Increased Amylase and Lipase in Patients With COVID-19 Pneumonia: Don't Blame the Pancreas Just Yet!

Dear Editors:

We have read with interest the article entitled "Pancreatic injury patterns in patients with COVID-19 pneumonia" by Dr Wang and colleagues.¹ This was a retrospective study involving 52 patients with Coronavirus Disease 2019 (COVID-19) admitted to the Zhongnan Hospital of Wuhan University, China. It aimed to describe the incidence of pancreatic injury in patients with COVID-19, defined as any abnormality in amylase or lipase. Based on this, 17% of patients with COVID-19 met criteria for pancreatic injury. The mean level of amylase in patients with "pancreatic injury" was 115 ± 25 U/L (upper limit of normal [ULN] 90) and, in the case of lipase, 71 ± 34 U/L (ULN 70). We aimed to highlight that the definition of pancreatic injury in this article lacks specificity, as a mild increase in blood levels of pancreatic enzymes (PEs) can be explained by many factors other than pancreatic damage in patients with COVID-19.

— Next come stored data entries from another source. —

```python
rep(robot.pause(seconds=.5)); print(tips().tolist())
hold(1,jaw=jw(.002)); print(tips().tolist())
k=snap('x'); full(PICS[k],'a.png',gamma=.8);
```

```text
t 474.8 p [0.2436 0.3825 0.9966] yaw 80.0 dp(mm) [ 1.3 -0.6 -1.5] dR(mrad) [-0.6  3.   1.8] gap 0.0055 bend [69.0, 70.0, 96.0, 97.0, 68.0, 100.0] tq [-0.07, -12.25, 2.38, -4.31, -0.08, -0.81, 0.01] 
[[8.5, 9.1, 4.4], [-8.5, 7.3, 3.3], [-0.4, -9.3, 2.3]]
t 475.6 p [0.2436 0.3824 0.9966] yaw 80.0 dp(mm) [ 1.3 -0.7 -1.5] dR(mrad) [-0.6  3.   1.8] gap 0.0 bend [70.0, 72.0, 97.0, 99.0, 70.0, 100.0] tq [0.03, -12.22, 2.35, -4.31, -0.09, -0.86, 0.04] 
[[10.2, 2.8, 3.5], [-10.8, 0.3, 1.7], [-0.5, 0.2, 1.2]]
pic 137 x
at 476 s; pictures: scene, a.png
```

Blood levels of amylase and lipase are the result of a balance between production and clearance of these enzymes. Amylase allows us to digest starch; it is mainly secreted by the pancreas and salivary glands, but other organs,² including the normal and diseased lungs,³ are also potential sources. Amylase is cleared by the reticuloendothelial system and the kidneys.² Lipase, which is mostly secreted in adults by the pancreas, is a key enzyme for the digestion of triglycerides. Lipase is excreted by the kidneys.² The standard definition for acute pancreatitis (which refers to clinically relevant pancreatic injury), requires, according to the Revised Atlanta Classification, at least 2 of the following 3 features: (1) typical abdominal pain; (2) serum amylase and/or lipase activity at least 3 times >ULN; and (3) characteristic findings of acute pancreatitis on contrast-enhanced computed tomography and less commonly, magnetic resonance imaging or transabdominal ultrasonography.⁴ The article did not provide data on imaging techniques or abdominal pain, which are crucial for diagnosing pancreatitis in patients with elevations of PEs within the 3-fold ULN threshold.

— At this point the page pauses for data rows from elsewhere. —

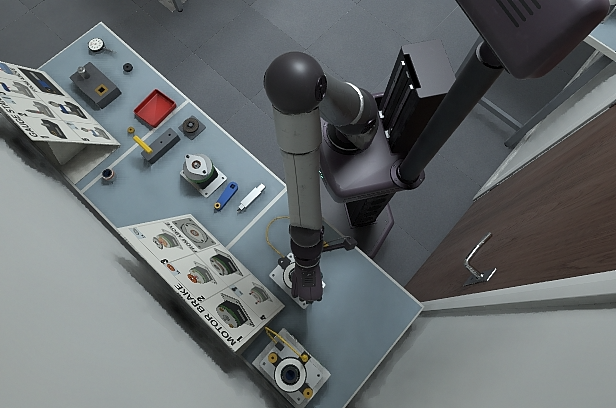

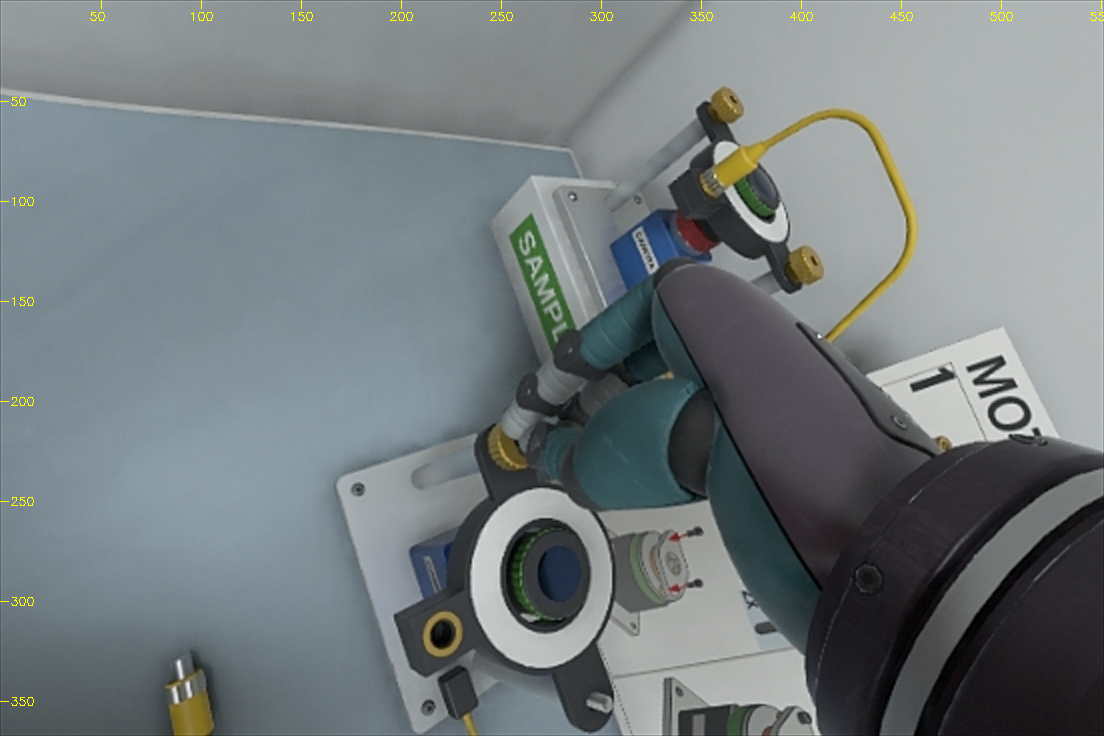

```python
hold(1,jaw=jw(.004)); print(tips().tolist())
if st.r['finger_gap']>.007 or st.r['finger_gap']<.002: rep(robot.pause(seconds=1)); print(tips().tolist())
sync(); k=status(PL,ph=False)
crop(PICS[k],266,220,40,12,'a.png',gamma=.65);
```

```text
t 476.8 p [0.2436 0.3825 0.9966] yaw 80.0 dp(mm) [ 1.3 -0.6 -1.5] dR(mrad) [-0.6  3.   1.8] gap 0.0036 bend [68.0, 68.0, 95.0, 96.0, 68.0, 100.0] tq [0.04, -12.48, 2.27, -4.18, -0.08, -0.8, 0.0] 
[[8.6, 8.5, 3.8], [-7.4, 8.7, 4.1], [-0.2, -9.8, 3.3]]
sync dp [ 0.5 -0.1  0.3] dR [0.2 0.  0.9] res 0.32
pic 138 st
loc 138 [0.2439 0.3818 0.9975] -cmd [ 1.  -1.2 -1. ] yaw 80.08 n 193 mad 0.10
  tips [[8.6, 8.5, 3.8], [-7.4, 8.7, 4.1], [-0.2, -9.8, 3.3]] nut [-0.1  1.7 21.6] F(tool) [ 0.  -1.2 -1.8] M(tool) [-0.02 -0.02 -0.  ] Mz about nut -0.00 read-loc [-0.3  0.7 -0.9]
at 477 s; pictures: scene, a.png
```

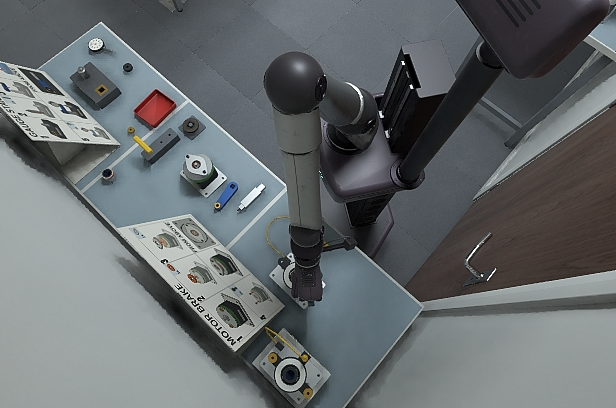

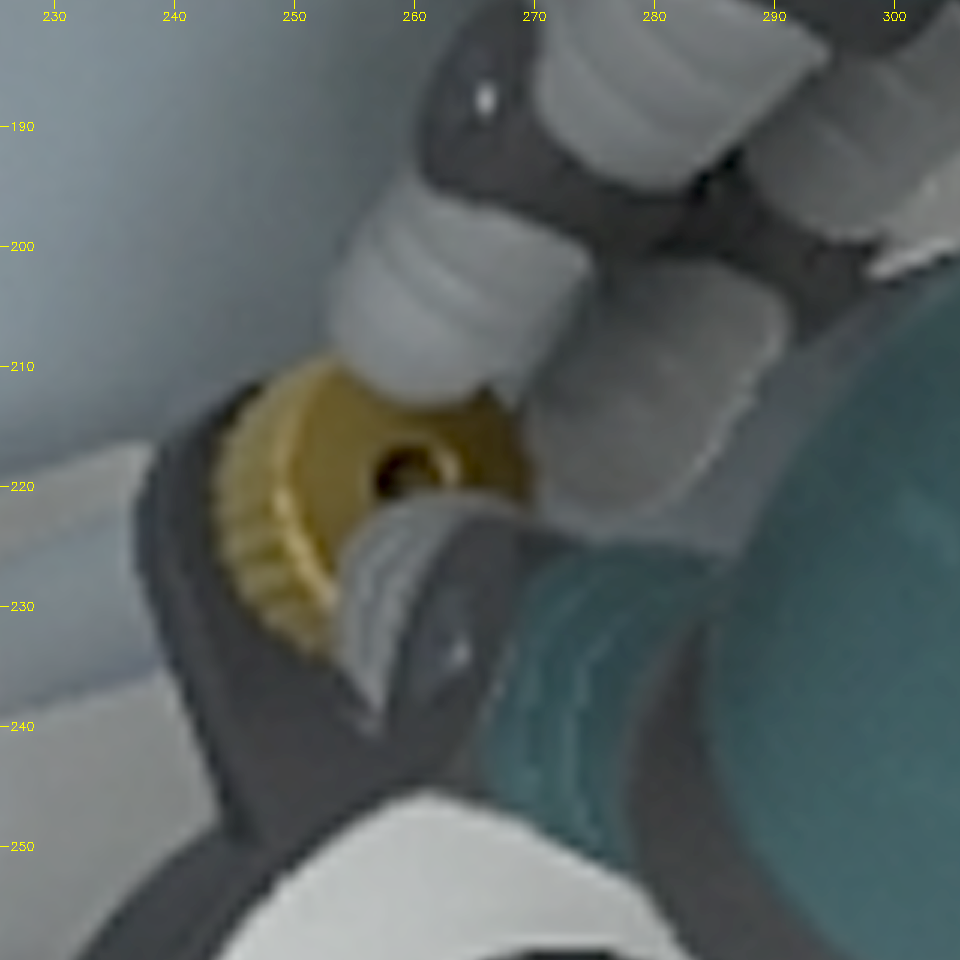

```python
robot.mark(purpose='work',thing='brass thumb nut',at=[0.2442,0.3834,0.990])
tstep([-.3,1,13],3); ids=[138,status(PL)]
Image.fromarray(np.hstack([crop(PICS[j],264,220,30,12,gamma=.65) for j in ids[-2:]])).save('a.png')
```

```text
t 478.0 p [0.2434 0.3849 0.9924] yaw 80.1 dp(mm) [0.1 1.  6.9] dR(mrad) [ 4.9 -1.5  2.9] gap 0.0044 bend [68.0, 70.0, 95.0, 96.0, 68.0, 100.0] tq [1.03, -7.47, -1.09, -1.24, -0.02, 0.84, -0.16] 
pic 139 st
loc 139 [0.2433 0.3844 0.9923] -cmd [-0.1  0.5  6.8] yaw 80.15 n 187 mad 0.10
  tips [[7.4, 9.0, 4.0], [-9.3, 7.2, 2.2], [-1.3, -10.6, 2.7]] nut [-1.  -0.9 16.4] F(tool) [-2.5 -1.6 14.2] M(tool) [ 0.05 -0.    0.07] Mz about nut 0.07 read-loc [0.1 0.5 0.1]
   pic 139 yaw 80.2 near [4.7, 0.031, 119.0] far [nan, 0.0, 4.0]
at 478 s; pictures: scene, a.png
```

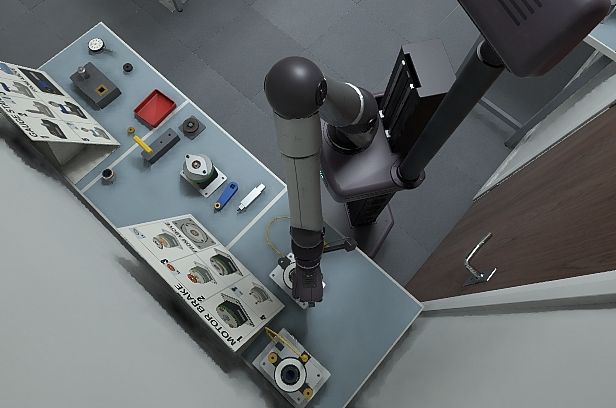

Patients with COVID-19 may incur a series of complications that are associated with elevated blood levels of PE, including acidosis,² renal failure,^{2 , 5} and diabetes.⁵ Furthermore, severe acute respiratory syndrome coronavirus 1, the predecessor of COVID-19, was found to affect the epithelial lining of salivary gland ducts early in the course of disease in monkeys.⁶ This may be of relevance as salivary glands are another recognized source of blood amylase.²

Finally, according to a recently published meta-analysis of patients with COVID-19, 50% had detectable severe acute respiratory syndrome coronavirus 2 RNA in stool samples and 18% had gastrointestinal symptoms.⁷ Gastroenteritis is a well-known cause of raised PEs,⁸ and may be explained by the enhanced intestinal permeability in response to inflammation, which facilitates reabsorption of macromolecules such as amylase and lipase.² In the article by Wang and colleagues,¹ patients classified as having pancreatic injury had a higher incidence of diarrhea and higher levels of creatinine, suggesting that the source of increased PE, at least in part, may have been due to gut inflammation and impaired renal excretion.

We suggest that future studies investigating the incidence of pancreatic inflammation on patients with COVID-19 should rely on imaging, preferably computed tomography scan or magnetic resonance imaging, as an objective test of clinically relevant pancreatitis in such patients with elevated blood levels of PEs.